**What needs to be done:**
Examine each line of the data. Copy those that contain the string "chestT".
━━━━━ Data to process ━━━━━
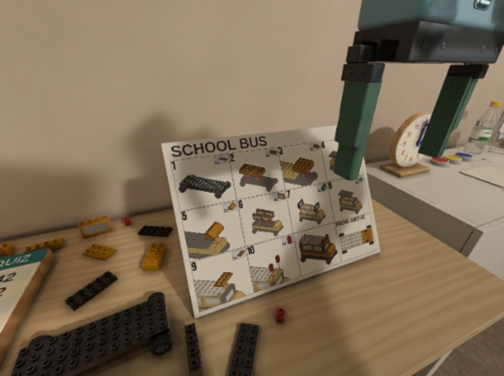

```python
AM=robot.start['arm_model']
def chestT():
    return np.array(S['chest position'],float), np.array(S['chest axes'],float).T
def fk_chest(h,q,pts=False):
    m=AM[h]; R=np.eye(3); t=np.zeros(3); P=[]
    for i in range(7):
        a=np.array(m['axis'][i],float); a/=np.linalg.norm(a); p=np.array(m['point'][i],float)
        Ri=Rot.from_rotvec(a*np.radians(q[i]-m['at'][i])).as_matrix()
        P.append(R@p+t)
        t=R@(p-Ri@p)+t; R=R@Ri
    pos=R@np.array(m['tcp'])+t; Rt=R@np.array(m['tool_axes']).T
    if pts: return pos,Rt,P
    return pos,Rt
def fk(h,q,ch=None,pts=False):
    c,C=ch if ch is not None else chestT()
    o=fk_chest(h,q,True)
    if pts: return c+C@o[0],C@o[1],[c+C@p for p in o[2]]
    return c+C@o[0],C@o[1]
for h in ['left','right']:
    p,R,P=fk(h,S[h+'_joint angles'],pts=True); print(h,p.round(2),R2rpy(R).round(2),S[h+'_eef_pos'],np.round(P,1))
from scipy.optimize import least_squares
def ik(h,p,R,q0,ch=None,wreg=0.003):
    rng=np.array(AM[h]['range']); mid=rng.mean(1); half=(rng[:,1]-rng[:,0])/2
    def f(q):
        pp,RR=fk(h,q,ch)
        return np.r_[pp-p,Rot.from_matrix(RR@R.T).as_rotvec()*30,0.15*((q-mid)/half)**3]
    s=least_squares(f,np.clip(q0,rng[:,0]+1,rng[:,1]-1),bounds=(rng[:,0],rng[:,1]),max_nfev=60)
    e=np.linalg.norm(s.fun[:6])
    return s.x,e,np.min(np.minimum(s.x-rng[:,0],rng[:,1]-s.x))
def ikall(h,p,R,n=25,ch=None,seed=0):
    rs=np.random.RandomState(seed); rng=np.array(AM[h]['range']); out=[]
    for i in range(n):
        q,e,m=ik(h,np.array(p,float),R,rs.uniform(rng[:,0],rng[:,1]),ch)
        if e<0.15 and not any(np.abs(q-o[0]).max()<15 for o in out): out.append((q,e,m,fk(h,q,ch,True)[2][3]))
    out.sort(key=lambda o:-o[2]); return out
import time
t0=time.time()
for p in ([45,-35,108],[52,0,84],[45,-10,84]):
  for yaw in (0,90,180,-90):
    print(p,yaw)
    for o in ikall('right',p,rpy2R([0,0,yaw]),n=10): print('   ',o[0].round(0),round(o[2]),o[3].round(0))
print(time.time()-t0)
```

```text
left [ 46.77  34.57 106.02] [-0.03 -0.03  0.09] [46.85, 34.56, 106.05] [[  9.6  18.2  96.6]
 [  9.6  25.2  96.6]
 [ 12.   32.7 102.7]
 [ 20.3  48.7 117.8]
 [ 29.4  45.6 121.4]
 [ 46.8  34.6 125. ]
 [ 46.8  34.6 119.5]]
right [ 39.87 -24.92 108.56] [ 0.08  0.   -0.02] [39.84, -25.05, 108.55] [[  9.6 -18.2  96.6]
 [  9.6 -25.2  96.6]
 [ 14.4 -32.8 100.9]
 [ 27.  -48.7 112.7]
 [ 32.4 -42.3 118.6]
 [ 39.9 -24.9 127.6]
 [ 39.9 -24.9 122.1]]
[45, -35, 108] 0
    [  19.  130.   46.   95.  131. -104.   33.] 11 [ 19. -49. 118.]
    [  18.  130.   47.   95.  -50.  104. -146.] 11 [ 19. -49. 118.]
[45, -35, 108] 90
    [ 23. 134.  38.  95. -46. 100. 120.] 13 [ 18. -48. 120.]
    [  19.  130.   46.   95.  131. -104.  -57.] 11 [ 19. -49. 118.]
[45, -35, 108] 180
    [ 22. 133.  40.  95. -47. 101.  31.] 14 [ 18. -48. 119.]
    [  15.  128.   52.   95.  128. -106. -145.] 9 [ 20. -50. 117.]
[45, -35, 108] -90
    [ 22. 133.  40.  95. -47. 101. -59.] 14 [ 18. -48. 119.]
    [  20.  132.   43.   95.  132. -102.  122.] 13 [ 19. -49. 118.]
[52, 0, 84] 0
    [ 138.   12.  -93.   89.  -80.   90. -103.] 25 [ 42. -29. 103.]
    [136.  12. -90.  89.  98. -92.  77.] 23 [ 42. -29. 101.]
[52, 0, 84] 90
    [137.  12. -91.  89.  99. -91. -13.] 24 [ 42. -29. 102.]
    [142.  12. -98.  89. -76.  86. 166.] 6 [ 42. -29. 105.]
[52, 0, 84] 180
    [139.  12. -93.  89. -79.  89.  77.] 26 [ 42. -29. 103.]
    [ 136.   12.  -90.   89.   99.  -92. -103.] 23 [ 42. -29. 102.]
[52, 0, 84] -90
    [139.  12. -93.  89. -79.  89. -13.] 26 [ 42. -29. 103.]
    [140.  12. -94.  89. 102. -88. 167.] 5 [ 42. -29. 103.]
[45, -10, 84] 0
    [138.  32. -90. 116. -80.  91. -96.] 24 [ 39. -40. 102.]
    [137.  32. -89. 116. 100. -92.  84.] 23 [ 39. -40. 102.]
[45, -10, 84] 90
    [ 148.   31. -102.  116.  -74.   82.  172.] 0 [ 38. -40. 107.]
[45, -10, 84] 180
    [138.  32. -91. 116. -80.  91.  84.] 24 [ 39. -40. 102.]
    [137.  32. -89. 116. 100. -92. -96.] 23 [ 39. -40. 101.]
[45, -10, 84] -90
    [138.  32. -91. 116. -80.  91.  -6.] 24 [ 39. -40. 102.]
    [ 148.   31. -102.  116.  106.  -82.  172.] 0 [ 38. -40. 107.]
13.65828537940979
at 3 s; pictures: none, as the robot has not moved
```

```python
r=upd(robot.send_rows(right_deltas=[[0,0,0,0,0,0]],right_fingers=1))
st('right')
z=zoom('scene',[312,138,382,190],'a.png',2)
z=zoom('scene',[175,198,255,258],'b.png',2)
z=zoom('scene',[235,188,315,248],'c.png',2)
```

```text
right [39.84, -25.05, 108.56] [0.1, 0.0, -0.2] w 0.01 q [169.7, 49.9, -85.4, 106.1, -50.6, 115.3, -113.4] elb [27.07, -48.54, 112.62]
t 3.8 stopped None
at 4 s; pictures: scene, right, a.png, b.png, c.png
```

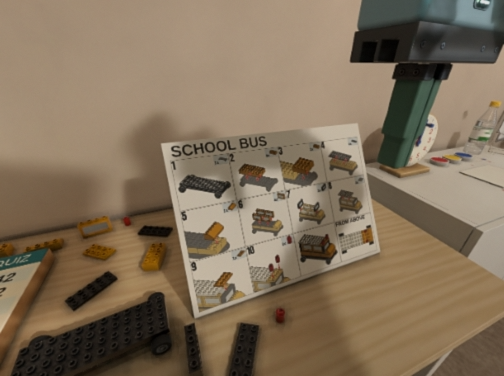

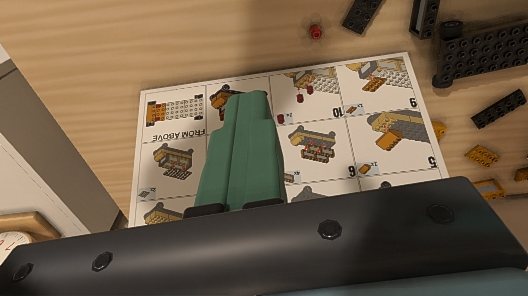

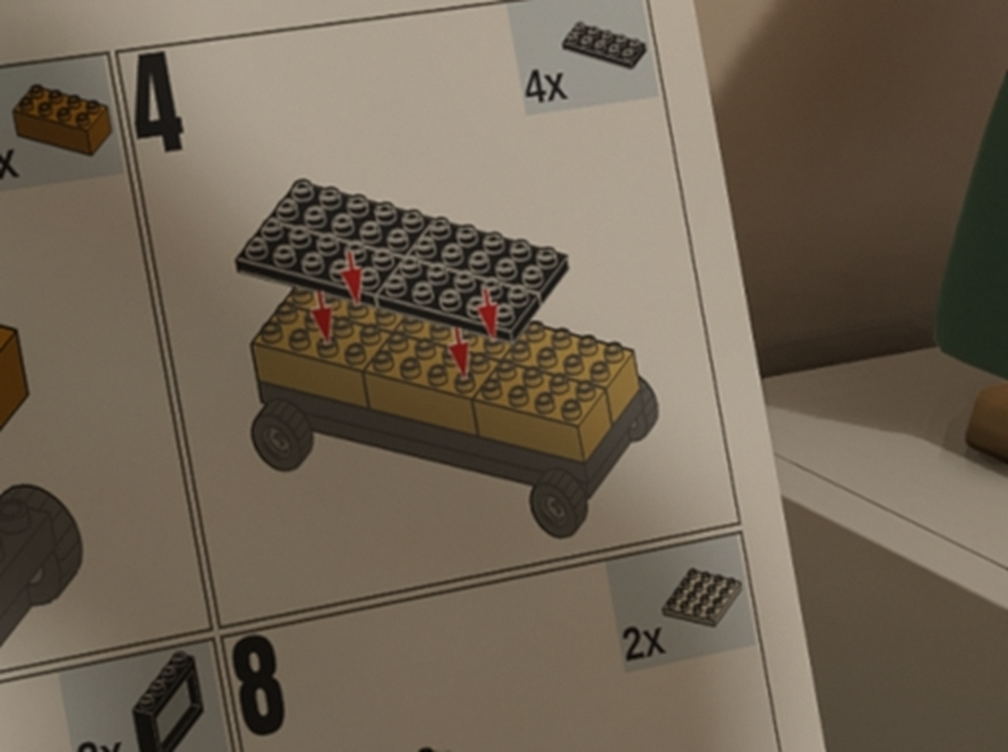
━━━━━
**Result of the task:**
def chestT():
    c,C=ch if ch is not None else chestT()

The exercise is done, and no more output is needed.